Apple are certainly one in the computing field and Leica are such a company in the photography business.

This month Leica posted strong revenue growth, with the Leica M, SL and Q doing extremely well.  They managed to grow there market by 6% in a year where the average loss was 10%.

So a company doing well.

The forums were full of hatred, people saying the figures were cooked, that they have never seen a photographer use a Leica or that us Leica’s are all just rich dentists.

Well I helped Leica in there growth this year by purchasing my first new Leica product, the M10, up to now all my Leica gear has been second hand and I have had to save up for many years before I could afford my first new Leica.

Alternatives to Lightroom

If you have a big investment into Adobe Lightroom, its catalogue and backend database then moving is a difficult thing.

For image editing Lightroom and Capture One are now the big two, with a couple of others coming up quickly.  I generally discount software from the camera companies, its at its best terrible and at its worse a crashing virus on your computer.

I keep reading good things about Capture One and as a PhaseOne medium format back owner I have a license, but I still just use Lightroom.  Fuji users in particular are always singing the praises of Capture One as it took Adobe a long time to come to grips with the X-Trans Sensor that is in the X series DX crop bodies of Fuji cameras.

But I read an interesting article the other day on Photography Life and he points out that Capture One does not support none Phase medium format cameras; something I had not noticed.  It certainly puts me of the product.

I am thinking hard at the moment about my future in 35mm full frame and large format, the Hasselblad may go back to just film use and I may trade in my 35mm Nikon gear and Phase One back for a more modern medium format solution that supports my studio and landscape needs.  With Capture One only supporting PhaseOne on medium format, I will not be making it limit my camera choice, so Adobe have me for a while longer.

Consistant File Names

Lightroom reporting a different file name then the one on the memory card

If your like me or most professional photographers then you take a lot of pictures when shooting digital.

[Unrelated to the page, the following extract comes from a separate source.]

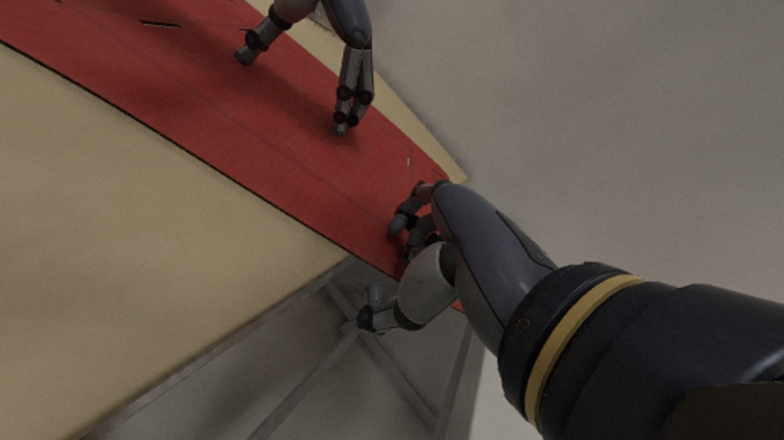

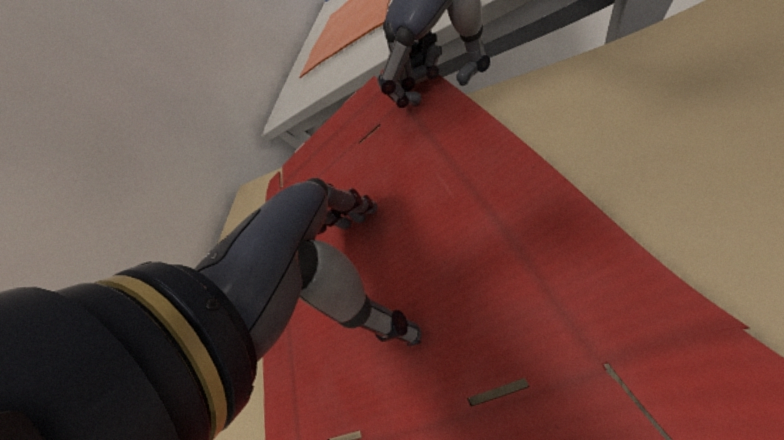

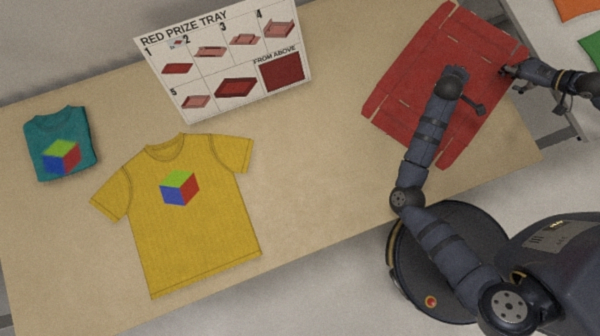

Being able to find photographs afterwards in your asset management system is important, and with modern meta data and database systems, the actual file name is becoming less important.

Sometimes though the file name is all you have to go on if your using more then one workflow.

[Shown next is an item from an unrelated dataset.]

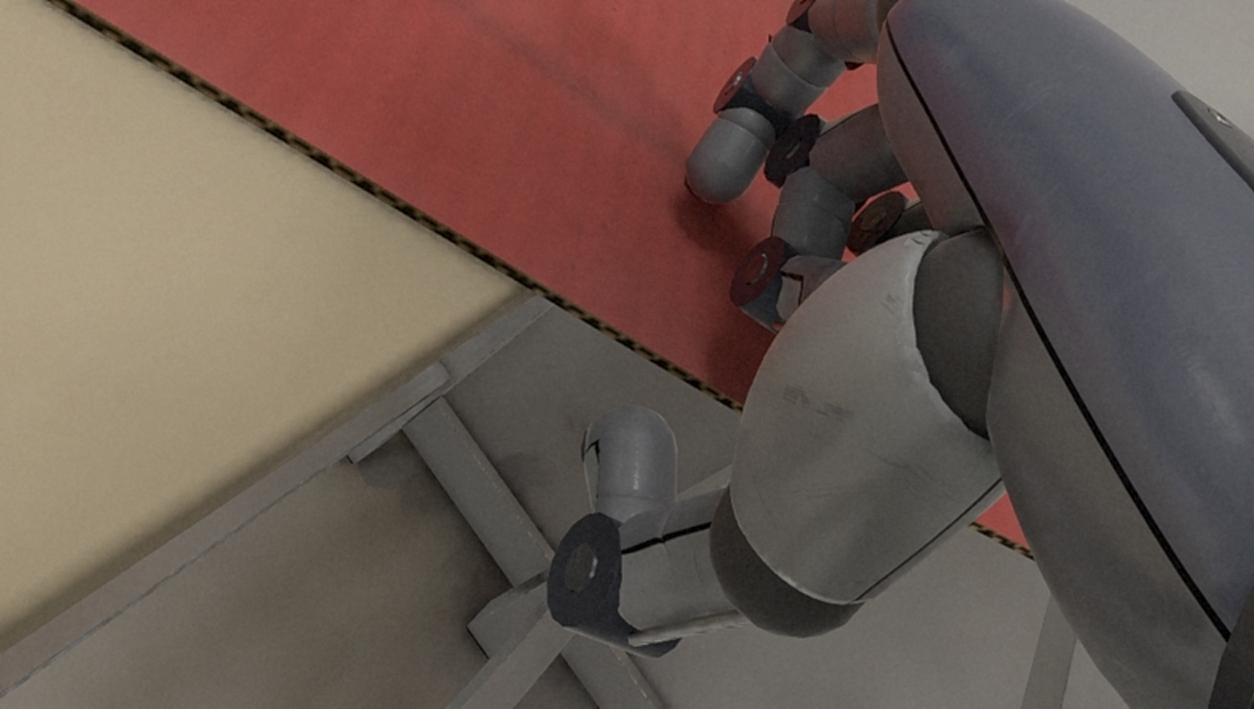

With my desktop Lightroom catalogue, the new cloud based Lightroom CC on my laptop, iPhone and iPad, then keeping track of what I have imported and what I have not can get difficult.

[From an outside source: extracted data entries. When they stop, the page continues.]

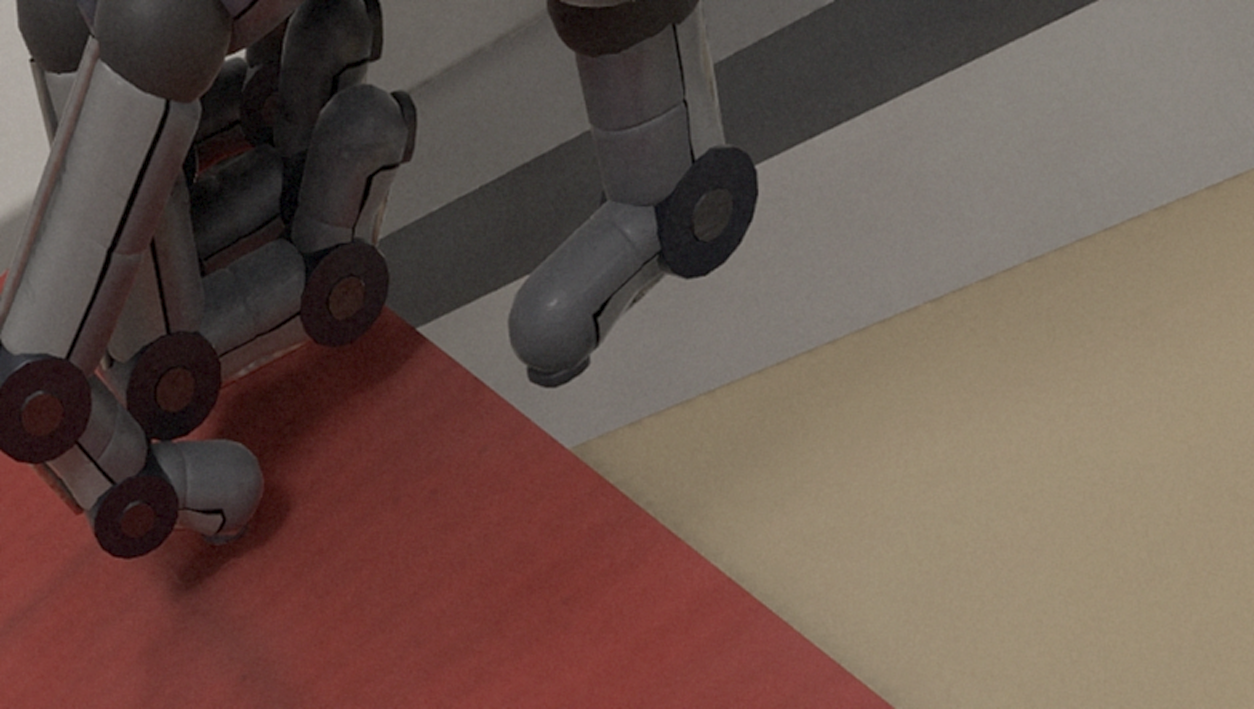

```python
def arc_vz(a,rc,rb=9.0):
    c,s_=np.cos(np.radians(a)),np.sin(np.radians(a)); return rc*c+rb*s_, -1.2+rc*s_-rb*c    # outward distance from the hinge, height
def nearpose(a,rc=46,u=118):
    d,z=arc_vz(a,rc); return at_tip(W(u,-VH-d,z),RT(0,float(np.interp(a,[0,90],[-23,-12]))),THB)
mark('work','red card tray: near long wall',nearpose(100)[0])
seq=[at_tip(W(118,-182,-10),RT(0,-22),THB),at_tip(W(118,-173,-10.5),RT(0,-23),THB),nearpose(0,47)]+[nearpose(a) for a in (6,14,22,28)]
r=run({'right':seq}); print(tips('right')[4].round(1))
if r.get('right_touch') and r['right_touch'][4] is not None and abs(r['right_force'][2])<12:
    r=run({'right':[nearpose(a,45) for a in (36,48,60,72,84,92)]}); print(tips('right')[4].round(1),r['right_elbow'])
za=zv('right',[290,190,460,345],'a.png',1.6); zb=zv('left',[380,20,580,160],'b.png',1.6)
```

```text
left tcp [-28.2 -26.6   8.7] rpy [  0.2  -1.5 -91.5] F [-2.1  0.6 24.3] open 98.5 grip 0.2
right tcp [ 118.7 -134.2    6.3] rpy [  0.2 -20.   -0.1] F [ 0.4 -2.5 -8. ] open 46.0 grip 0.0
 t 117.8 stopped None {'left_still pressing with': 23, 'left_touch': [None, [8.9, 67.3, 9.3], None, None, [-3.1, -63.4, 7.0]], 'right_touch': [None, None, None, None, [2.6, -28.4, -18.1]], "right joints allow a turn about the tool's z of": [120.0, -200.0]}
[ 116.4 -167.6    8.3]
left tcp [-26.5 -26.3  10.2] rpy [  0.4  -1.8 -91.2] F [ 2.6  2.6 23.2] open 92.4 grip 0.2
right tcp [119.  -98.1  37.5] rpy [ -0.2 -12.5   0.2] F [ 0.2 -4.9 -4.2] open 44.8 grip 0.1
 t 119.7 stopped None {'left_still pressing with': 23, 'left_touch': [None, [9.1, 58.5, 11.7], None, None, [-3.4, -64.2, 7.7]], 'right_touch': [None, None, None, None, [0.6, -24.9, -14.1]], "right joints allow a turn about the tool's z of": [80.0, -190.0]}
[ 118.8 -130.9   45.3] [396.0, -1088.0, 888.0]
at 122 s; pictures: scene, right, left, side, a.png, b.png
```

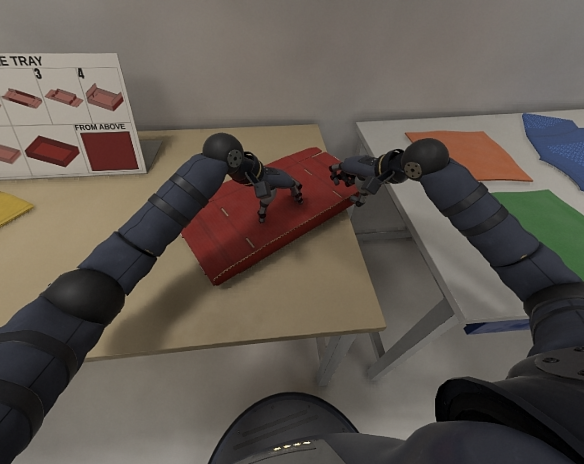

At the weekend i’ll be shooting in the studio with several models and using several different cameras.  Afterwards my work flow will be fairly straight forward.

  1. Copy all the cards to the internal SSD of my Desktop Machine
    1. These then will get backed up by my automatic PC backup
  2. Import to Lightroom Classic
    1. This copies the files to my main external Thunderbolt Drive
    2. This also makes a backup copy to Dropbox
  3. Initial metadata and develop by preset
  4. Then sorting out selects and picks to do a final edit on

When I am shooting more informally then the work flow may be the above, but its more likely me just grabbing the card at the end of the day and then copying the files to Dropbox to sort another day.  Or using my iPad SD Card reader and pulling in the photographs to Lightroom Mobile, or even using the Leica Mobile iOS app to pull off the odd photography.

The problem with these other workflows is that sometimes the process, it the Leica App or the iOS operating system itself is changing the file names.  This then makes it difficult to keep track what photographs have been imported into my master library on the desktop machine and what are still to import.  If not careful you can either loose photographs or end up with duplicate shots in your library.